Mardi 25 septembre 2007

Aujourd’hui finalement l’avion a pu décoller de Longyearbyen. Les sortants du jour, ceux qui vont nous quitter, sont Romain, le directeur logistique de l’expé et l’équipe de télévision guatémaltèque avec Steve, le cameraman, que je vais regretter.
Déjà on parlait espagnol et en plus on connectait bien. Sur le plan professionnel bien sûr, on est tous les deux cameramen, mais surtout humainement.
Comme d’habitude après le décollage, le pilote a envisagé de se poser si le besoin s’en faisait sentir sur Station Nord au Groenland. Une base de repli.
Mais à une heure de son survol de Tara, le ciel s’est totalement dégagé offrant aux sortants un beau cadeau avant leur départ.
Un parhélie descendant. Le soleil entouré de deux débuts d’arc en ciel à équidistance sur la glace. Un condensé d’optique et de sciences physiques. Un émerveillement pour les yeux. Je suis resté plus d’une demi-heure avec la caméra pour essayer de capturer cet instant qui s’est prolongé plusieurs heures. Mais j’imagine que nous ne sommes pas au bout de nos surprises de ce côté. J’étais très ému en tout cas. C’est le genre d’événement qui donne tout à fait un sens à ma présence ici. Ces phénomènes naturels me fascinent.
Finalement avec cette lumière et ce ciel totalement clair, l’avion a pu atterrir sans difficultés. Il a déchargé sa cargaison de vivres, avant d’embarquer une bonne partie du matos scientifique et les trois sortants.
Ce jour marque véritablement le début de l’hivernage. Puisque c’est à partir de là que nous nous retrouvons à dix. Les dix de cette nuit polaire. La deuxième pour Tara.
D’aventure, nous sommes passés à la Grande Aventure.
Nous devons désormais vivre au mieux en autarcie, puisque quoiqu’il arrive la venue des secours prendraient au minimum plusieurs jours. Ne compter que sur nous. La vie et la survie de chacun dépendent désormais des autres.
Une nouvelle communauté voit le jour sur la banquise.

01 Déc 2007

Dimanche 23 septembre 2007

J’entame ce carnet du pôle. Cela fait un peu plus d’une journée que je suis arrivé sur la glace et j’ai déjà l’impression que plusieurs jours se sont écoulés. En mer lorsqu’on navigue, on perd déjà la notion du temps mais là c’est encore plus accentué. Est-ce à cause de la glace ? Ou bien est-ce parce que nous sommes arrivés directement ici par avion ? Je ne saurai dire pourquoi.

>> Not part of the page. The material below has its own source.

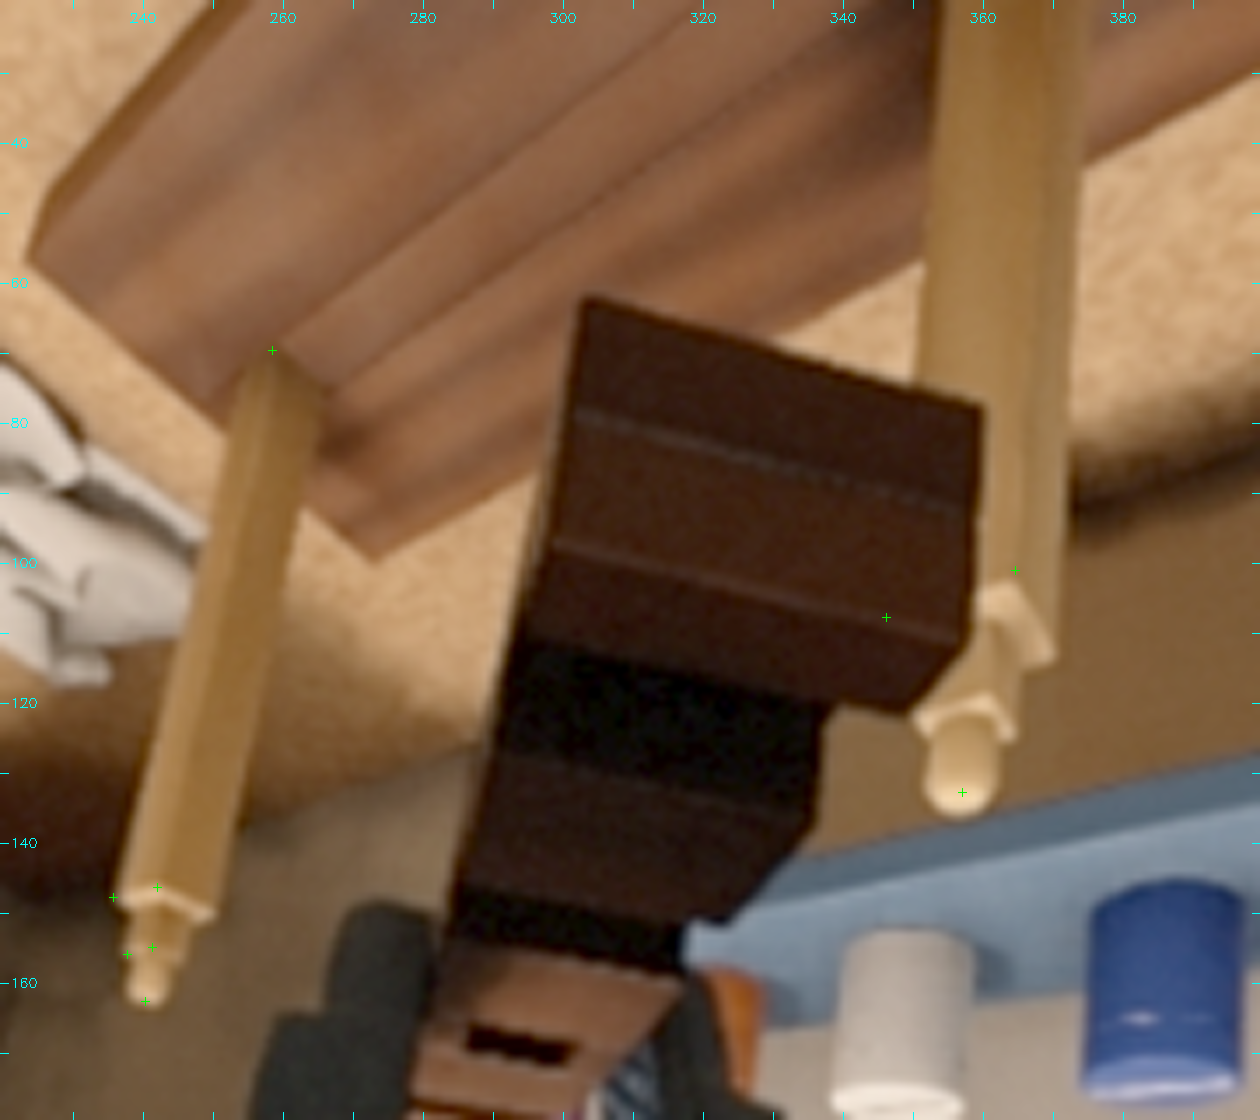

Mais une chose est sûre, le dépaysement est total.
Le rythme reste pour l’instant assez proche de celui de Longyearbyen. Des sorties sur la banquise, ponctuées par de très bonnes collations préparées pour l’instant par l’intendante du bord, Marion. Le temps que les nouveaux arrivants prennent leurs marques.

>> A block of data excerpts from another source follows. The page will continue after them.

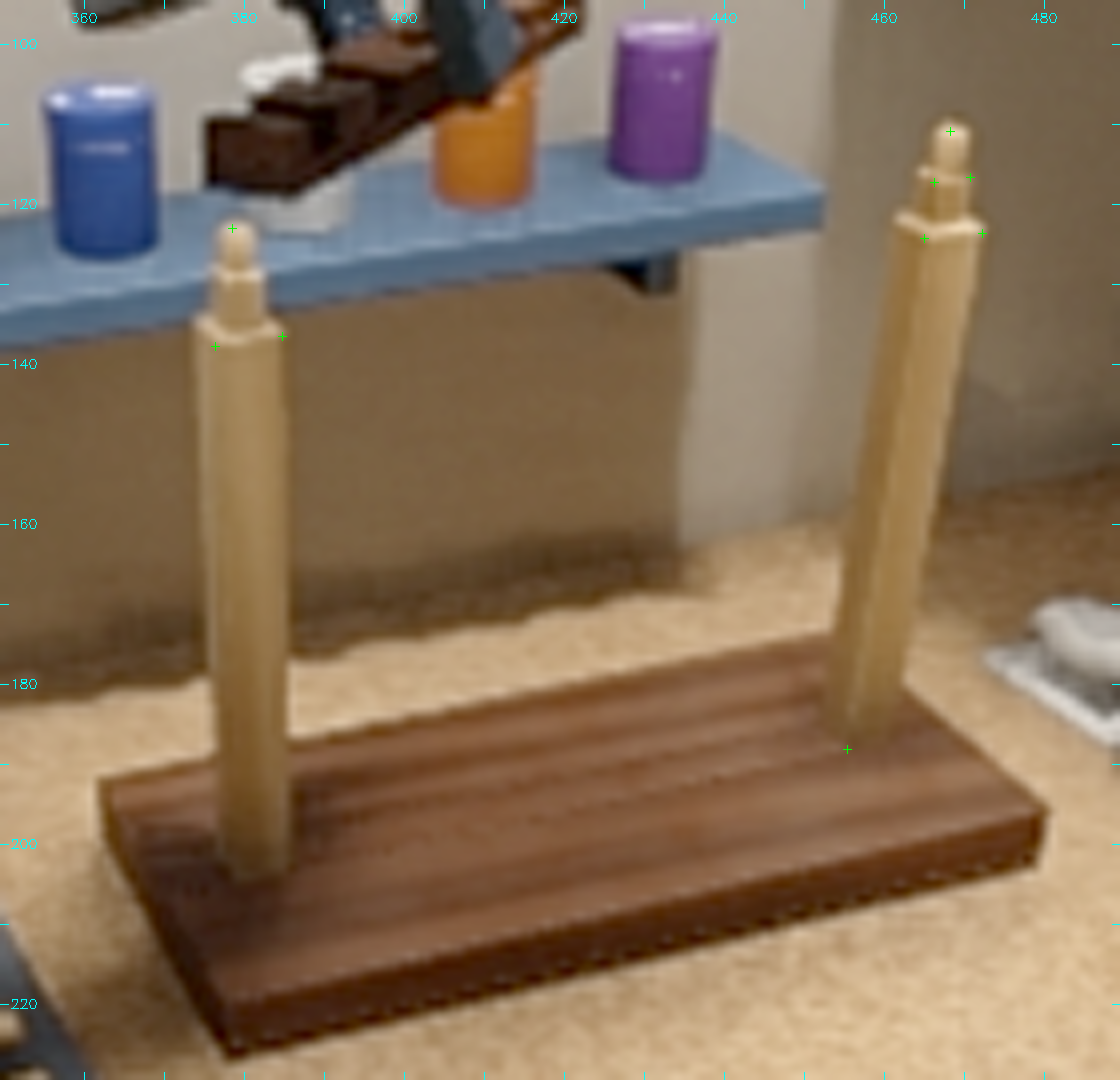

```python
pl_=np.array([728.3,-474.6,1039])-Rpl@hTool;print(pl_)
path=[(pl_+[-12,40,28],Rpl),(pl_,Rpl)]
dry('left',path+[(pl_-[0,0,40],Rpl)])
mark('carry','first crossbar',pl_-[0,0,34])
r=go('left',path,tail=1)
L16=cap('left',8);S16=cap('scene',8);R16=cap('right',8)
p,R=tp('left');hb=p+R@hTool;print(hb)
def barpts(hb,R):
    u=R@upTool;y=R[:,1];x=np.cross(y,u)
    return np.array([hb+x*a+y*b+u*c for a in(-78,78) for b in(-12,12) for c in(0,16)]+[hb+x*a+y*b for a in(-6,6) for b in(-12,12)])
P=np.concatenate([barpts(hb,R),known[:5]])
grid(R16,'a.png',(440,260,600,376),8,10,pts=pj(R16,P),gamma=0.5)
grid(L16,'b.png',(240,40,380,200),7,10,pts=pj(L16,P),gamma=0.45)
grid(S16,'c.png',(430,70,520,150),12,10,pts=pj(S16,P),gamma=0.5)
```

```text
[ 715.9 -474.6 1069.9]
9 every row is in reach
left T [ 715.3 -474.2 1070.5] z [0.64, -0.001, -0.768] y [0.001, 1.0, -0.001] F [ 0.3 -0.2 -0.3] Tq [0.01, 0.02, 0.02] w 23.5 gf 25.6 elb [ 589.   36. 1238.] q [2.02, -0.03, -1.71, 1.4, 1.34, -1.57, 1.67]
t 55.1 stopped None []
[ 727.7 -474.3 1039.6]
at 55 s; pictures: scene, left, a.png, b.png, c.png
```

La température a été toute la journée d’à peu près moins 10°C, mais nous sommes bien équipés. La morsure du froid ne se fait pas encore sentir. Selon les piliers du bord, ça chute régulièrement en ce moment et avec l’arrivée de la nuit polaire, les températures pourraient chuter rapidement.

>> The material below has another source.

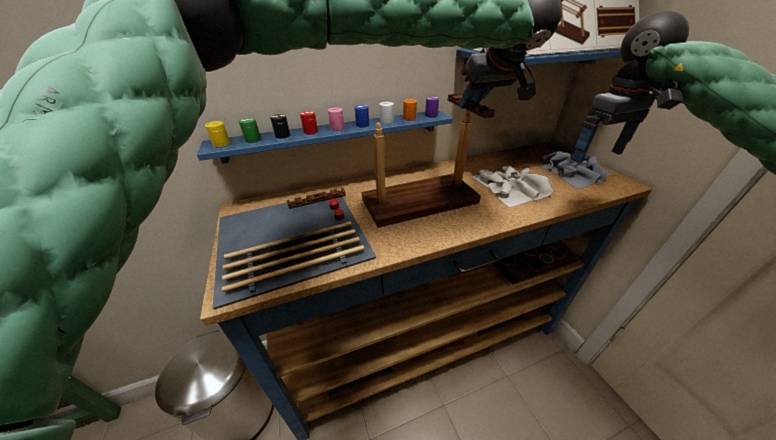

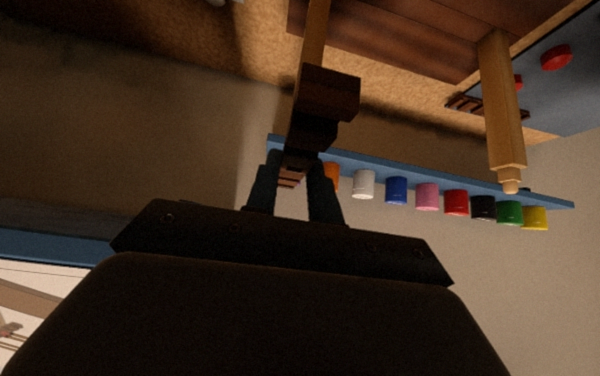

Dimanche c’est aussi le jour du Banhā : le sauna russe. Température : + 80°C. Tout l’équipage se réjouissait dès le matin de profiter de cette distraction. Elle n’a lieu que deux fois par semaine, elle est donc très attendue. Après quelques minutes passées dans une chaleur étouffante, le jeu consiste ensuite à s’asperger d’eau glacée ou à se baigner carrément dans l’océan gelé. J’y gouterais bientôt, mais progressivement.

Je ne suis pas encore dans ma cabine définitive, en attendant le départ de l’équipe de télévision du Guatemala. Pour l’instant, je partage la cabine d’Audun, le norvégien. Je m’organise un peu comme je peux. J’essaye de ne pas trop éparpiller mes affaires, car ici dans le bateau on a vite fait d’en semer à droite et à gauche. J’ai hâte de pouvoir me construire mon petit univers. De ranger mes affaires. De me faire mon petit coin.